"Aunti Em" was a keen and alert women
Alleged elder abuse victim "Auntie Em" was a "very keen and alert woman" who was vocal with complaints and would have spoken up if she was given roach-infested food to eat, her son-in-law told a court yesterday.
Patrick Hayward Sr., of Cox's Hill, Pembroke, was giving evidence for the second day in a civil case brought by caregiver Yvonne Dawson against his wife Rosamund, the adopted daughter of 96-year-old Wilhelmina Liburd.
He was asked by his wife's lawyer Ray DeSilva: "What do you say to allegations that there were roaches in the kitchen so that it was likely that Mrs. Liburd, with her poor eyesight, would have not been aware of roaches in her food?"
Mr. Hayward replied: "Mrs. Liburd was a very keen and alert woman. You couldn't pass $5 for $50 past her."
He added: "When she ate food, it if didn't taste the way she was used to it, she would let you know right away."
He said his mother-in-law, who has cataracts, was nearly blind but could see his face and read her bible.
A claim that Mrs. Liburd had to drink tap water from a dirty tank while the rest of the family drank bottled water was "a lot of rubbish", he said.
He also refuted an allegation that she was banned from using her bathtub.
"Mrs. Liburd is vocal when she has any complaints," he said. "When she wanted to say something to me, she said it."

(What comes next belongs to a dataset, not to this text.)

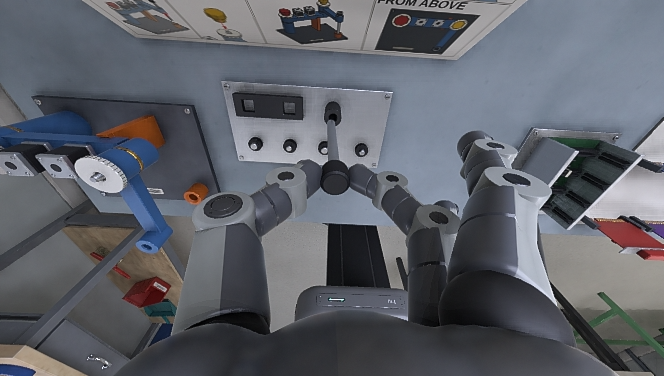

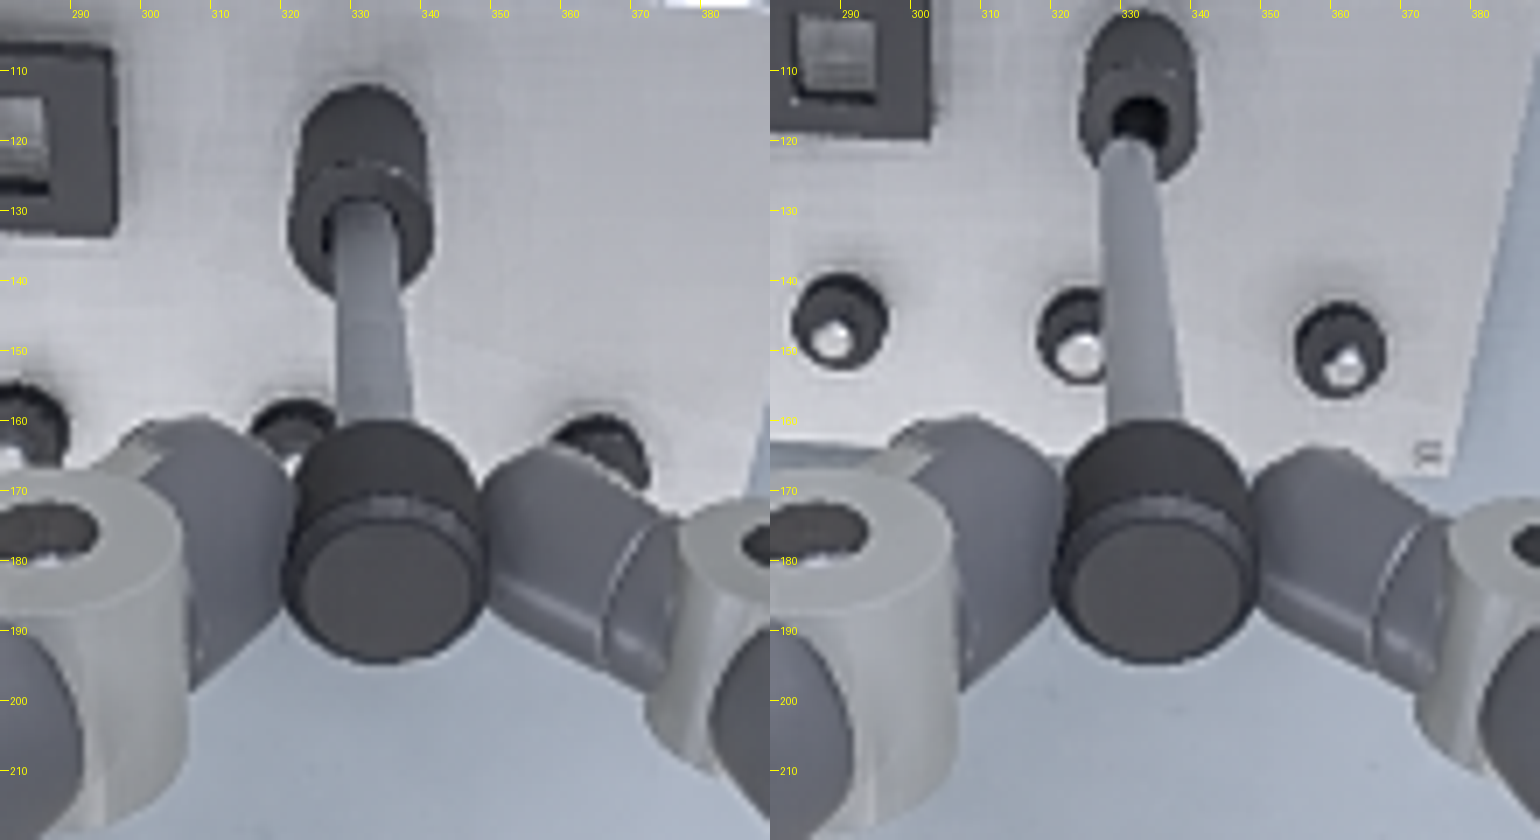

Rosamund Hayward, of Upland Street, Devonshire, also gave evidence for the first time yesterday in the case brought against her by Ms Dawson, who claims she owes her $25,000 in unpaid caregiving fees.
Mother-of-two Mrs. Hayward told Magistrates' Court she did not agree to pay for Ms Dawson to look after her mother at weekends after Ms Dawson was hired by Auntie Em's nephew in October 2006.
The administrative assistant said she was prepared to care for Mrs. Liburd, who adopted her when she was a teenager, on evenings and weekends and that the nephew, Stephen Hayward, offered to pay Ms Dawson $800 a week to look after Mrs. Liburd from Monday to Friday.
She said Mr. Woodley never discussed payment for Ms Dawson at weekends with her but that Ms Dawson turned up on Saturdays and Sundays.
"I did not comply to pay for weekends because I felt if I was there, there was no need for money to be paid to anyone for the care of my mother," she said.
The Royal Gazette revealed last year that the hiring of Ms Dawson to look after Mrs. Liburd in the home she shared with Mr. and Mrs. Hayward, her two grandchildren and a great grandson, was the catalyst for the authorities becoming involved in the family's affairs.
Environmental health officers found that the filthy, cluttered, roach and rodent infested Upland Street home was unfit for human habitation and a social worker deemed Mrs. Liburd at risk of elder abuse.
Ms Dawson took Mrs. Liburd into her own home in late 2006; the frail widow, who had part of her leg amputated last year due to gangrene, has never returned to Upland Street and is now at the Continuing Care Unit at the King Edward VII Memorial Hospital.
This newspaper's initial reports on Mrs. Liburd referred to her only as Auntie Em, as her nephew calls her, but he has since made her identity public.